Khamenei’s behind-the-scenes influence is exemplified by the way he has blocked the Ahmadinejad camp’s desire to prosecute leaders of the political opposition. Insider sources say the Supreme Leader has made it clear he does not want to see Mir-Hossein Mousavi, Mehdi Karroubi or Mohammad Khatami in detention – so they remain at large.

Conservative members of parliament are already making life difficult for the president.

In November, for example, the Majlis passed a bill restricting the president’s right to choose the head of the central bank. The bill was rejected by pro-Ahmadineajd members of the Guardian Council, a constitutional watchdog body, but lawmakers refused to back down.

The president asked the Supreme Leader to intervene on the matter, but Khamenei instead referred it to the Expediency Council, which has supervisory powers over all branches of government and is charged with resolving differences between the Majlis and the Council of Guardians.

The council is chaired by former president Ali Akbar Hashemi Rafsanjani – Ahmadinejad’s main foe within the regime – and the majority of its members are, like him, conservative opponents of the president.

The conservatives are also attacking key Ahmadinejad allies. On January 10, the Majlis announced it was initiating an investigation into Esfandyar Rahim-Mashaei, the president’s chief of staff and closest confidant. The investigation will look at remarks and actions deemed to be controversial.

Mashaei has annoyed senior clerical figures in Qom by making what they see as his ill-judged comments on religious matters, such as suggestions that Islam as practiced in Iran was a specifically national rather than universal faith. His role as head of the High Council of Iranian Affairs Abroad has also led to allegations that he forged inappropriate political contacts.

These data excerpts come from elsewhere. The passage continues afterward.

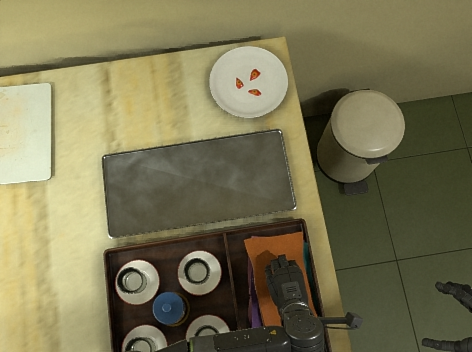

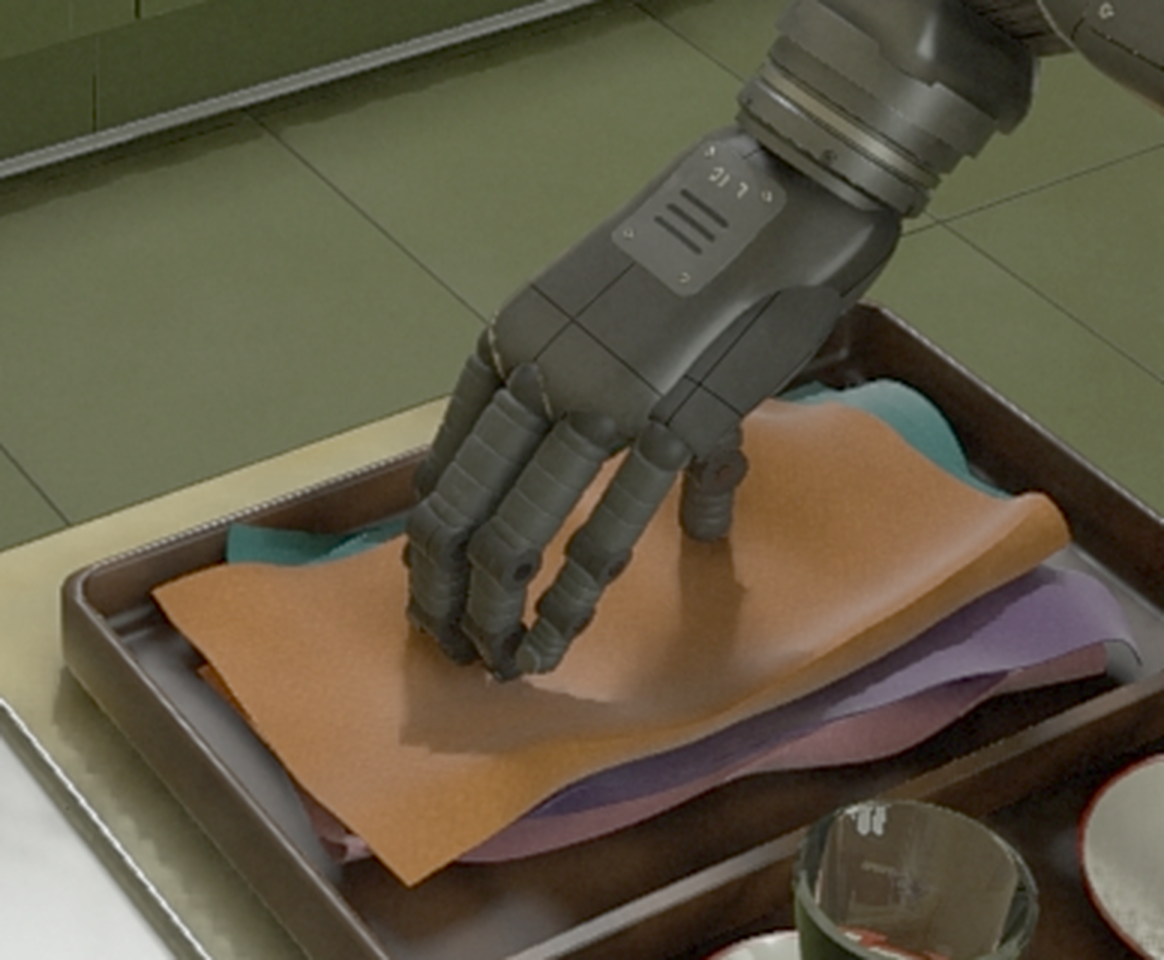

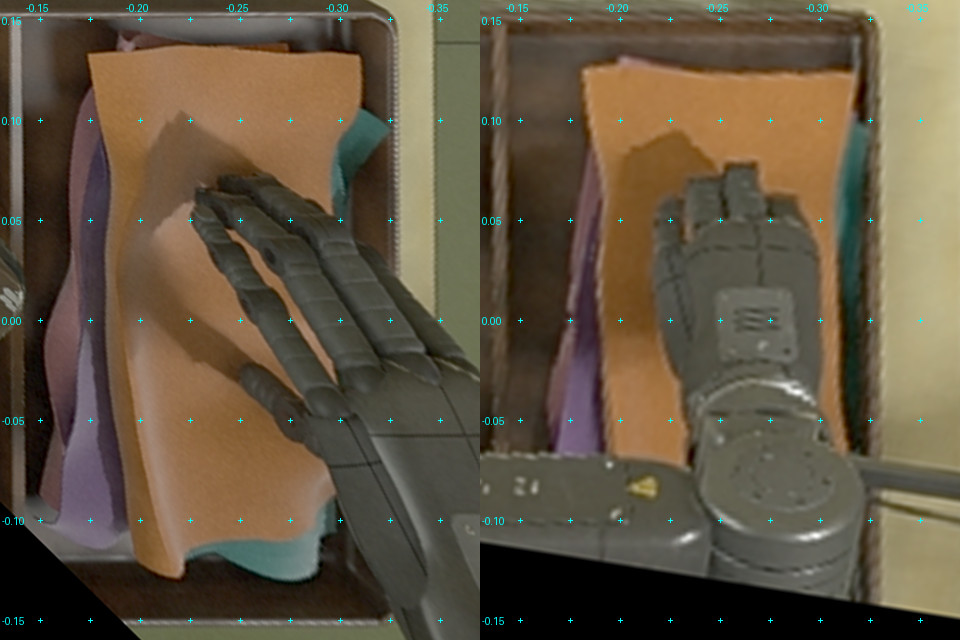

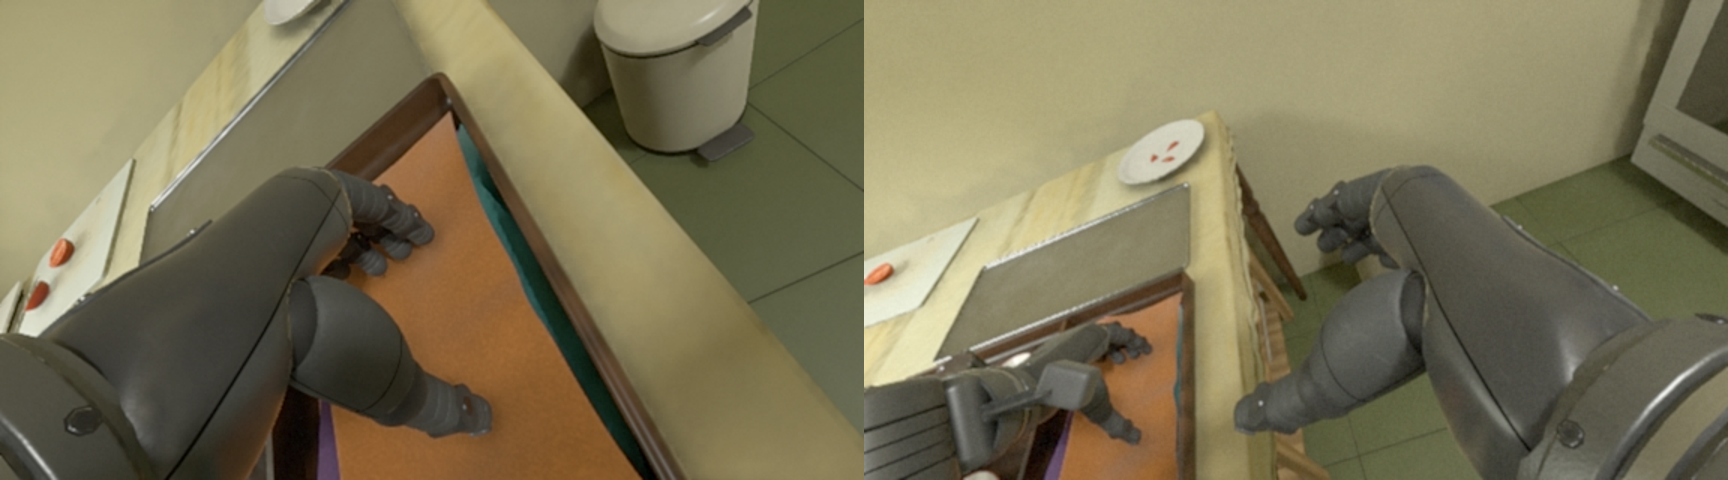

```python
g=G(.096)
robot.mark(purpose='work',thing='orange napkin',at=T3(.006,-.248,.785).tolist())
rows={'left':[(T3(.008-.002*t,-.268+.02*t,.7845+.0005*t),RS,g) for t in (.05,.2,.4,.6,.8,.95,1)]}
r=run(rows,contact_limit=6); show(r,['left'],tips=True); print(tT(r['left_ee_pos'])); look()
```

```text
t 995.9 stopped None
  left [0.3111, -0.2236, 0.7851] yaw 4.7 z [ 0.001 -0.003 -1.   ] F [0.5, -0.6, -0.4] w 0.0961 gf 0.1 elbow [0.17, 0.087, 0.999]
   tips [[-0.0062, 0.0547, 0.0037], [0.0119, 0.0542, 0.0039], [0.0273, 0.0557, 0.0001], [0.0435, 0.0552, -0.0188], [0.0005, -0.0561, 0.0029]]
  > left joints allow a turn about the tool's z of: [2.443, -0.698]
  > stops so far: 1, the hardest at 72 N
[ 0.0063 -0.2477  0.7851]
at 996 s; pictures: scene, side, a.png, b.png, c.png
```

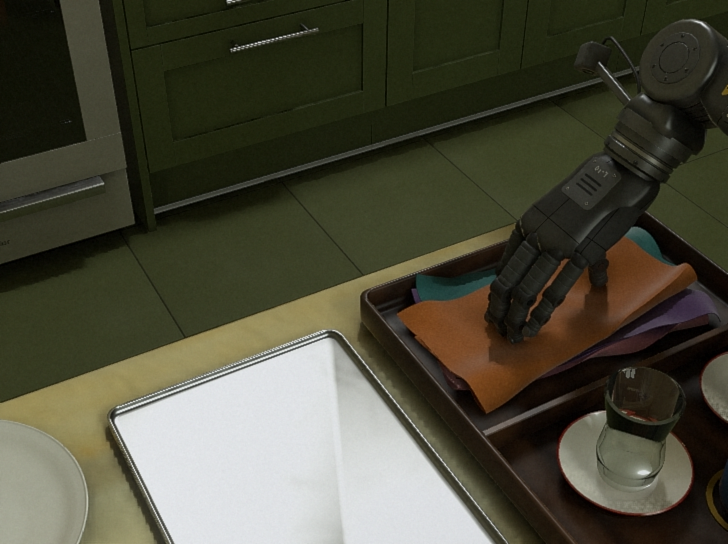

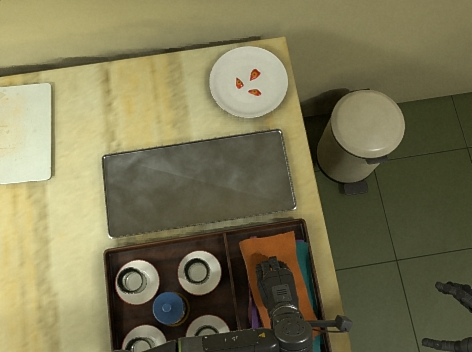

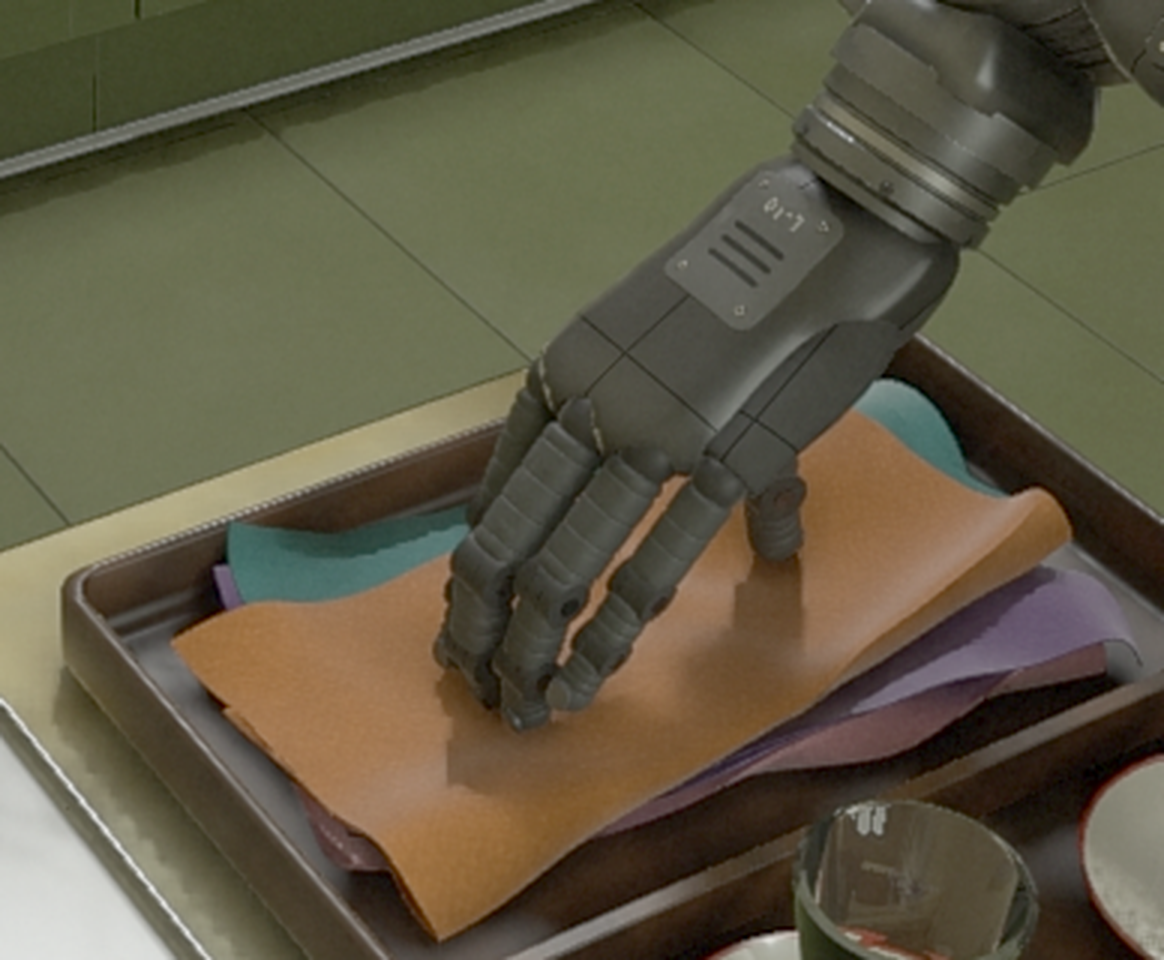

Finally, his enemies even accuse him of being a foreign agent deep in the heart of government, who deliberately makes trouble to sow dissent.

Ahmadinejad has already had a run-in with the Supreme Leader over his friend and ally. A month after the 2009 presidential election, he named Mashaei as his first vice-president, but protests from conservative politicians and clerics led Khamenei to take the unprecedented step of instructing Ahmadinejad not to appoint him to this or indeed any other senior government position.

It took the president a full week to comply, and immediately afterwards he named Mashaei as his chief of staff and assigned him several other important tasks, making him de facto the second most powerful individual in the executive after himself.

Ahmadinejad is also under considerable pressure to withdraw his support from the current first vice-president, Mohammad-Reza Rahimi, whom Iran’s prosecutor general has accused of corruption.

Lawmakers have named Rahimi as the head of an alleged corruption ring whose other members are already under arrest for bribery and misappropriating government funds. (See Deputies Accuse Vice-President of Corruption.)

An insider source close to Khamenei says he has urged the president to allow the judiciary to decide his deputy’s fate. But Ahmadinejad has so far backed Rahimi solidly, saying that whatever financial transactions he may have engaged in were for the good of the 2009 election. Rahimi, who heads a government anti-corruption task force, has said the charges are an attempt to derail his attempts to uncover real wrongdoing.

If Khamenei’s support for Ahmadinejad continues to crumble, the president will be left in a vulnerable position, while the moderate conservatives ranged against him will be in a position to claim much more power in the next parliamentary election in early 2012, and on the political scene generally.

Omid Memarian is a journalist and Iran expert who lives in San Francisco.